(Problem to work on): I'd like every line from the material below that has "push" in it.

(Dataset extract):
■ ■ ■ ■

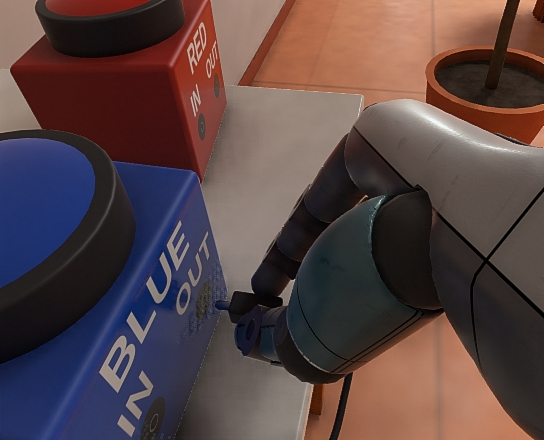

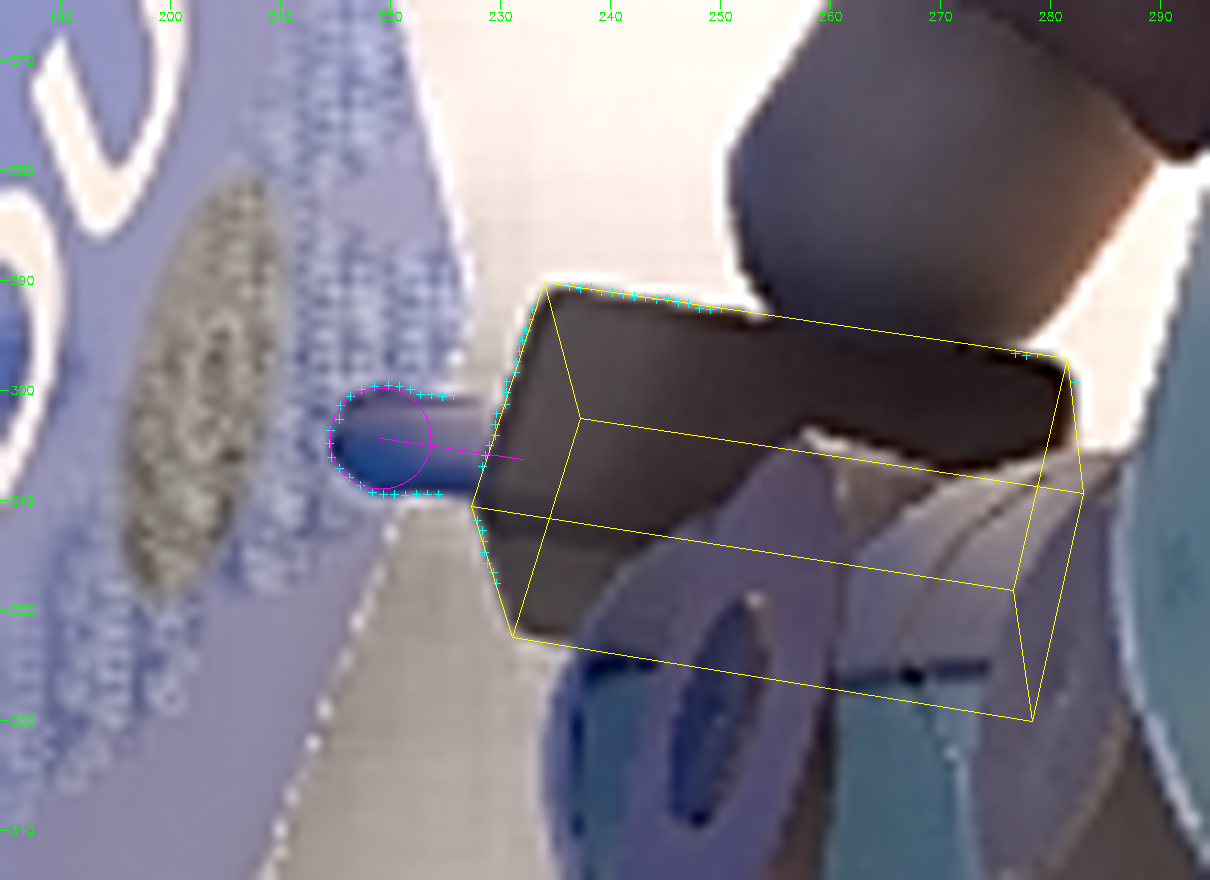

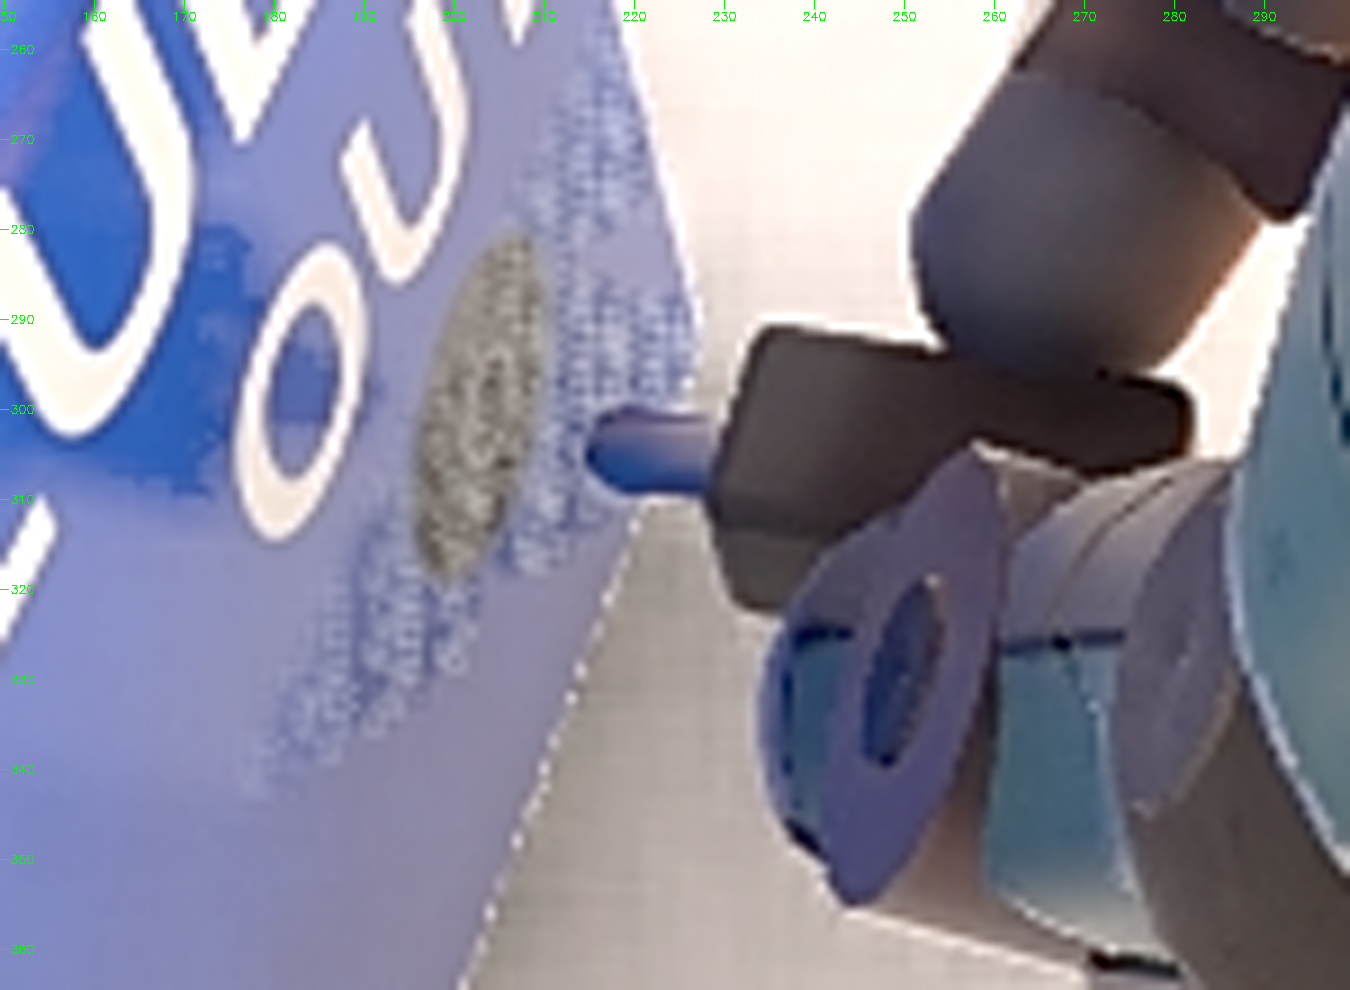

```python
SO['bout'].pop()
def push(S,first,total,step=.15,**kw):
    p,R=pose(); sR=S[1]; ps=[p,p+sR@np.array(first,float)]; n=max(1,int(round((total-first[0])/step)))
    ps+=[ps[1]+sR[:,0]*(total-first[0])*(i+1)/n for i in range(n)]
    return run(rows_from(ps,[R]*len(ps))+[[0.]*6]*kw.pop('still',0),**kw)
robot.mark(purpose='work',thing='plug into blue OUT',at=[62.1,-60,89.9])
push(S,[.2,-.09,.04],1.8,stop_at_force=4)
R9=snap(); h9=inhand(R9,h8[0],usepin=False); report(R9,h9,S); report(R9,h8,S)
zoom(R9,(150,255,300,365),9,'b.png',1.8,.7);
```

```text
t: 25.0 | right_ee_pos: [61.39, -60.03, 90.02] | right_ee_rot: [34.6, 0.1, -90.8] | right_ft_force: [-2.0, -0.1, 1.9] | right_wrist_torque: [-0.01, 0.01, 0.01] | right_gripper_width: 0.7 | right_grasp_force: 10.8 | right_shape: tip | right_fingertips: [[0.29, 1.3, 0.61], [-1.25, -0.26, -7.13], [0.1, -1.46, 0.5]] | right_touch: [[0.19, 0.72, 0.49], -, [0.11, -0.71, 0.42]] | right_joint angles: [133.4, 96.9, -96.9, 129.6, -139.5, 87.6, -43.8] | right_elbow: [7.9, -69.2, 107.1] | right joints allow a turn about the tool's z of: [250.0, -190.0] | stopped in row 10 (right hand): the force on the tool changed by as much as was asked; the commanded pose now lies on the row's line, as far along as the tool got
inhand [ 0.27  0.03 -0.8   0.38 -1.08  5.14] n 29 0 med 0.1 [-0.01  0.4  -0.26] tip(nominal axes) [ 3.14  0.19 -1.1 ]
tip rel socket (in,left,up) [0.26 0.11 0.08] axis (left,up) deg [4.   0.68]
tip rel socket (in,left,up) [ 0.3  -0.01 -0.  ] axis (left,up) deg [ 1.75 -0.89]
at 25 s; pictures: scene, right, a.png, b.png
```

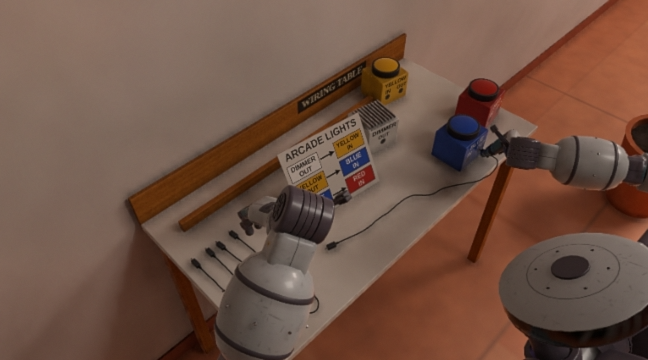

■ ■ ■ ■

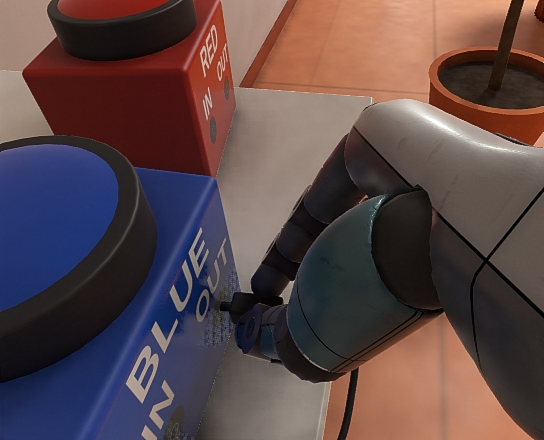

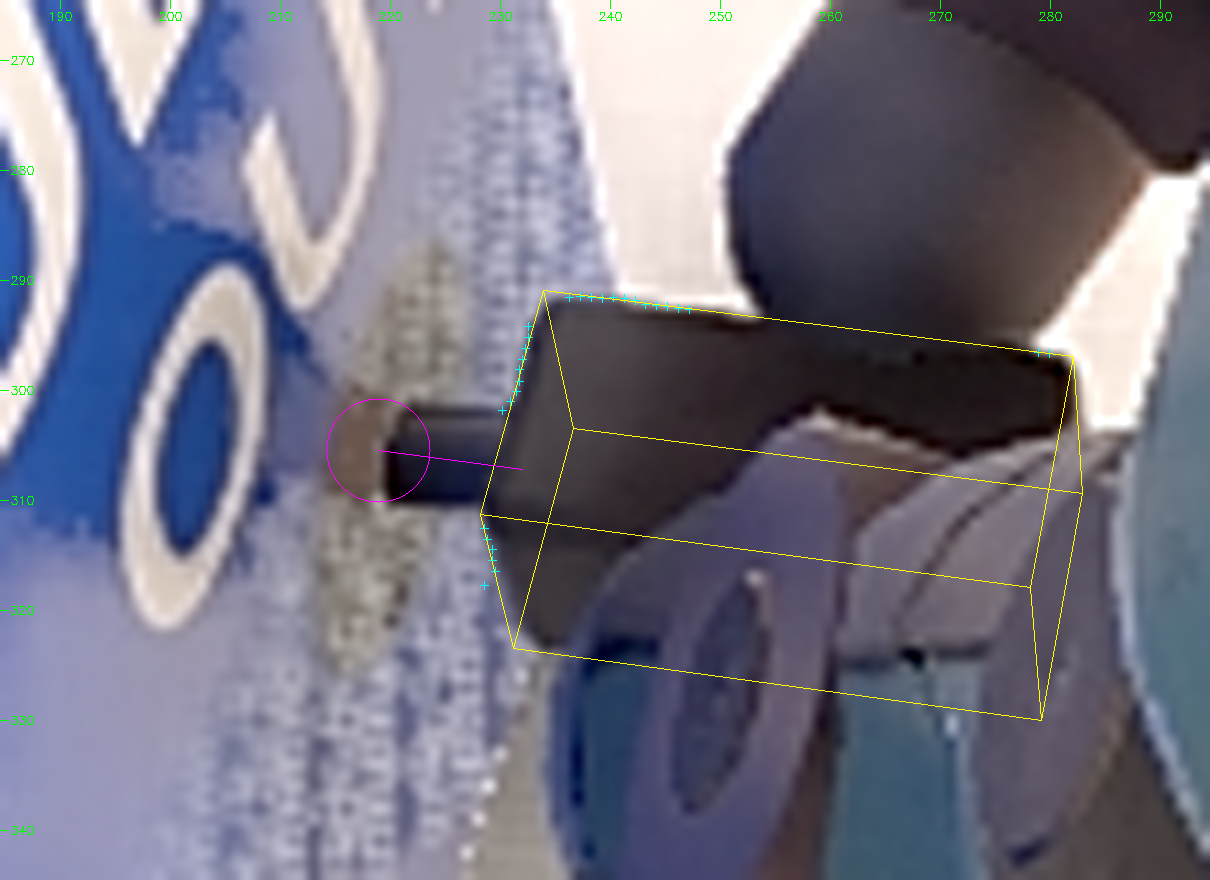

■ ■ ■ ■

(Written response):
def push(S,first,total,step=.15,**kw):
push(S,[.2,-.09,.04],1.8,stop_at_force=4)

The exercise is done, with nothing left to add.